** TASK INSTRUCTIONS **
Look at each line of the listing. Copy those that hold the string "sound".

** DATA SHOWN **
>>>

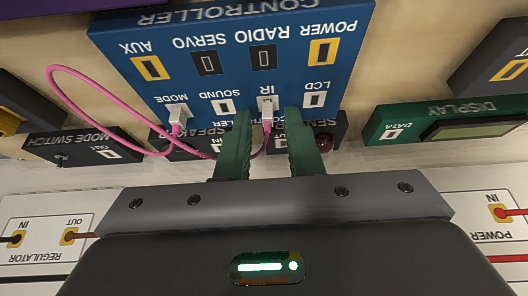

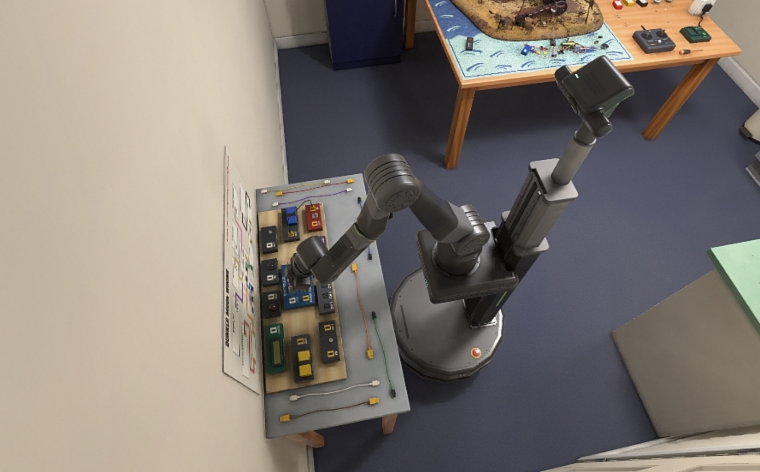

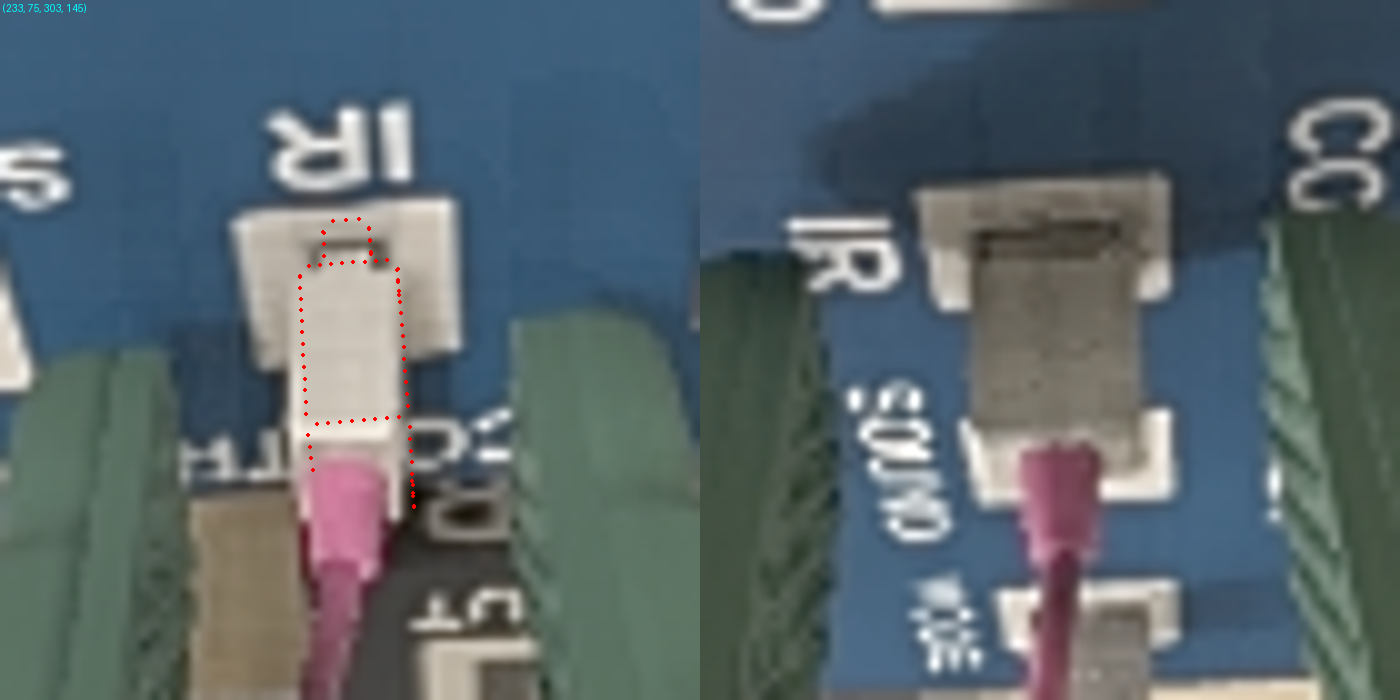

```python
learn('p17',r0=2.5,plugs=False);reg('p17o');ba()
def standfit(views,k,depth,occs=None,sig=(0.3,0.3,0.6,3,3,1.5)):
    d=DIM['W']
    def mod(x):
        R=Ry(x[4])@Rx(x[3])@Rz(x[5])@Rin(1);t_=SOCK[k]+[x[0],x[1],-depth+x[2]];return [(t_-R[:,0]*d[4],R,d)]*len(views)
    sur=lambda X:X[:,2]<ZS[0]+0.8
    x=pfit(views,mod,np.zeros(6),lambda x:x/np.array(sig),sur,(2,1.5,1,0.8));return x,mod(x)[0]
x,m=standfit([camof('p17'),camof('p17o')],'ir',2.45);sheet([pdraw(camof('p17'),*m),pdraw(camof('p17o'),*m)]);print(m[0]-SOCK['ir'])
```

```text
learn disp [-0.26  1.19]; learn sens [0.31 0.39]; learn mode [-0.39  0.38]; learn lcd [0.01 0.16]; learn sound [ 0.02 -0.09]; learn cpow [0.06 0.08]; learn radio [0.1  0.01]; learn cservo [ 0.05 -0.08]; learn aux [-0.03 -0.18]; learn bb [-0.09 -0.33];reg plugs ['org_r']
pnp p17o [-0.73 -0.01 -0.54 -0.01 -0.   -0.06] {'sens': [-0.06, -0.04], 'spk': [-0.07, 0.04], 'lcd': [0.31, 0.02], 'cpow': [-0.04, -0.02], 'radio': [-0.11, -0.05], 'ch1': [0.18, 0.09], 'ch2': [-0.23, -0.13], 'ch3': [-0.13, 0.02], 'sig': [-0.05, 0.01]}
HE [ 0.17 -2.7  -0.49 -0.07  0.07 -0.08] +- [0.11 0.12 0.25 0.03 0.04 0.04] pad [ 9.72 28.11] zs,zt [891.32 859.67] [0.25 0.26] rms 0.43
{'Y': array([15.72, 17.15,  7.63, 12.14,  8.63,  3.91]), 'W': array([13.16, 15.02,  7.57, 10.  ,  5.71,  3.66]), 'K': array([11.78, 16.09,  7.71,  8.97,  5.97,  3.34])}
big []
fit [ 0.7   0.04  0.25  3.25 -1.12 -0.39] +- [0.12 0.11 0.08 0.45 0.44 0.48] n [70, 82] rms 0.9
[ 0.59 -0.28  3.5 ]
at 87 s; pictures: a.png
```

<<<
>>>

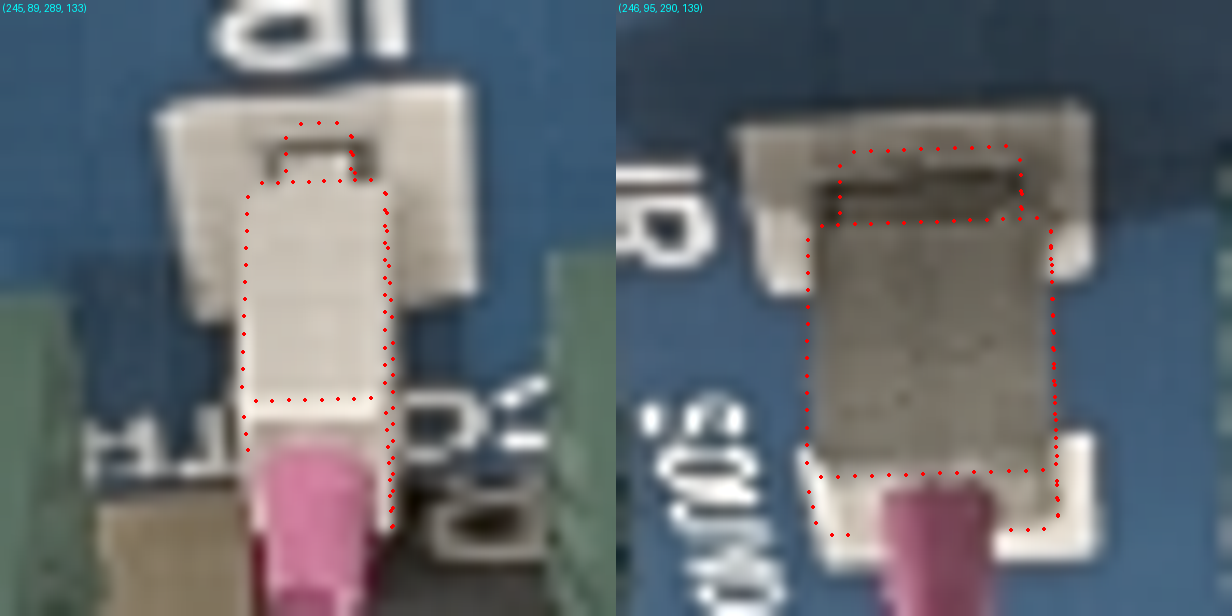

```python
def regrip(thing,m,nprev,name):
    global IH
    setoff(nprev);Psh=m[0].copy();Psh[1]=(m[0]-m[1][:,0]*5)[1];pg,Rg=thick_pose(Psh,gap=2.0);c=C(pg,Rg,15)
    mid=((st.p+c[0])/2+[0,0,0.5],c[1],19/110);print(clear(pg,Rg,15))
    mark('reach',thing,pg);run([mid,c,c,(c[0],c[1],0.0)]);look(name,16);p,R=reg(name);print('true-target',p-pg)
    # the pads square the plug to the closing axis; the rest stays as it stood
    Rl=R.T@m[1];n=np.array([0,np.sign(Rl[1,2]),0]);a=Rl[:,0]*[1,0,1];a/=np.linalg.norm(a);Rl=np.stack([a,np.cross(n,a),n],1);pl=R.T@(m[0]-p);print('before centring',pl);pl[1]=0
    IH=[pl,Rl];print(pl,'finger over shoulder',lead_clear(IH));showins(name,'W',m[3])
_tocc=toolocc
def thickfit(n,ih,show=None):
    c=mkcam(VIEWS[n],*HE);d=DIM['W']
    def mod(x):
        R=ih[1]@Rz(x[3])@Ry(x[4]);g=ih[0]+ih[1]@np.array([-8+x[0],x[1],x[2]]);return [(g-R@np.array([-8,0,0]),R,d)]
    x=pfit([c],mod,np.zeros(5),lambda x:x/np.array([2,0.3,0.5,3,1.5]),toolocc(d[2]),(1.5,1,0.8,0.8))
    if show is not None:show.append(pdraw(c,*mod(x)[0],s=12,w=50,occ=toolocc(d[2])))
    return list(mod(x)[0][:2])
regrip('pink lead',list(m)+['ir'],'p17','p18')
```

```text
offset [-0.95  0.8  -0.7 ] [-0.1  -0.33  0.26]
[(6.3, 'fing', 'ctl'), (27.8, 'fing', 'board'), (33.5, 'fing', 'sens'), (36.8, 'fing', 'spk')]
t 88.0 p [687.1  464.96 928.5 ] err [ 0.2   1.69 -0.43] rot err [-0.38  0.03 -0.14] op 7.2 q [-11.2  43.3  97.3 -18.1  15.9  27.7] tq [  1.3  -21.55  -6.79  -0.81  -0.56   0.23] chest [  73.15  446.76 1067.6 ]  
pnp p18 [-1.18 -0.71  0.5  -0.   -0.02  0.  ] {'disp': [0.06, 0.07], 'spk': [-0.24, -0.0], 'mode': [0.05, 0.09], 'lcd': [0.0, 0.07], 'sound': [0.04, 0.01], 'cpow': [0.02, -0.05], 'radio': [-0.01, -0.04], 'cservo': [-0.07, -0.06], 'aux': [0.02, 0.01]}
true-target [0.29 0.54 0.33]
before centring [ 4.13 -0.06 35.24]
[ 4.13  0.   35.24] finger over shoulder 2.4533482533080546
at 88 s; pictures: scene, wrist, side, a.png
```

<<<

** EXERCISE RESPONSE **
learn disp [-0.26  1.19]; learn sens [0.31 0.39]; learn mode [-0.39  0.38]; learn lcd [0.01 0.16]; learn sound [ 0.02 -0.09]; learn cpow [0.06 0.08]; learn radio [0.1  0.01]; learn cservo [ 0.05 -0.08]; learn aux [-0.03 -0.18]; learn bb [-0.09 -0.33];reg plugs ['org_r']
pnp p18 [-1.18 -0.71  0.5  -0.   -0.02  0.  ] {'disp': [0.06, 0.07], 'spk': [-0.24, -0.0], 'mode': [0.05, 0.09], 'lcd': [0.0, 0.07], 'sound': [0.04, 0.01], 'cpow': [0.02, -0.05], 'radio': [-0.01, -0.04], 'cservo': [-0.07, -0.06], 'aux': [0.02, 0.01]}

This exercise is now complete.